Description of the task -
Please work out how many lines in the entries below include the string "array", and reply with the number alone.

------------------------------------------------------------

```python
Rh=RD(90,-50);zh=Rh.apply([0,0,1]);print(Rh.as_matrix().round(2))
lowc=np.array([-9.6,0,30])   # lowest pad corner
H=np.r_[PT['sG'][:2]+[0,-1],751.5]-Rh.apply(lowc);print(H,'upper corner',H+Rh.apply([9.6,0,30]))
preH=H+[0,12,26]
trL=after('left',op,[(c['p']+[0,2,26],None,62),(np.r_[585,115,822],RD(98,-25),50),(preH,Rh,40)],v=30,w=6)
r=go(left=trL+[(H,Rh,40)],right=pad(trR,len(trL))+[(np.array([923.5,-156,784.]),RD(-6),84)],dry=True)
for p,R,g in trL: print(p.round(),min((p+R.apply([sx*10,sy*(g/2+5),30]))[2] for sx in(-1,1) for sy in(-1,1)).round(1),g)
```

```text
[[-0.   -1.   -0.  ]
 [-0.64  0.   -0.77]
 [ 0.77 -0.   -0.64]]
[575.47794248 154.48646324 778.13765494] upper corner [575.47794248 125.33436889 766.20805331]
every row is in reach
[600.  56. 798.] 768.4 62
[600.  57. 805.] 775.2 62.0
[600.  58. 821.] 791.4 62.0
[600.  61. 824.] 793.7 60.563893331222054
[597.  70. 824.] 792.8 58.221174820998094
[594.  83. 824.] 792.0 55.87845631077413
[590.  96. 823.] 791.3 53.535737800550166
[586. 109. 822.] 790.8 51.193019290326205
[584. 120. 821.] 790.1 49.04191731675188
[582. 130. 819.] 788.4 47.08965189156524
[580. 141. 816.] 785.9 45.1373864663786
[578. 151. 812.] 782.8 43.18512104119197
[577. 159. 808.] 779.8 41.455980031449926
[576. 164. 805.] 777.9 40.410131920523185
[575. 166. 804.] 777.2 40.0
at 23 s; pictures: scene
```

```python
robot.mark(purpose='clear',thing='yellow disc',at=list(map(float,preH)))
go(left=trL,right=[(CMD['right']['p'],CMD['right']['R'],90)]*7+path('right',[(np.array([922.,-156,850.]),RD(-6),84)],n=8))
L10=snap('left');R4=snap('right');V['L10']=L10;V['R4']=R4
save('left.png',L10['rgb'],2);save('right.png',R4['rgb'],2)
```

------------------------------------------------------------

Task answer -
3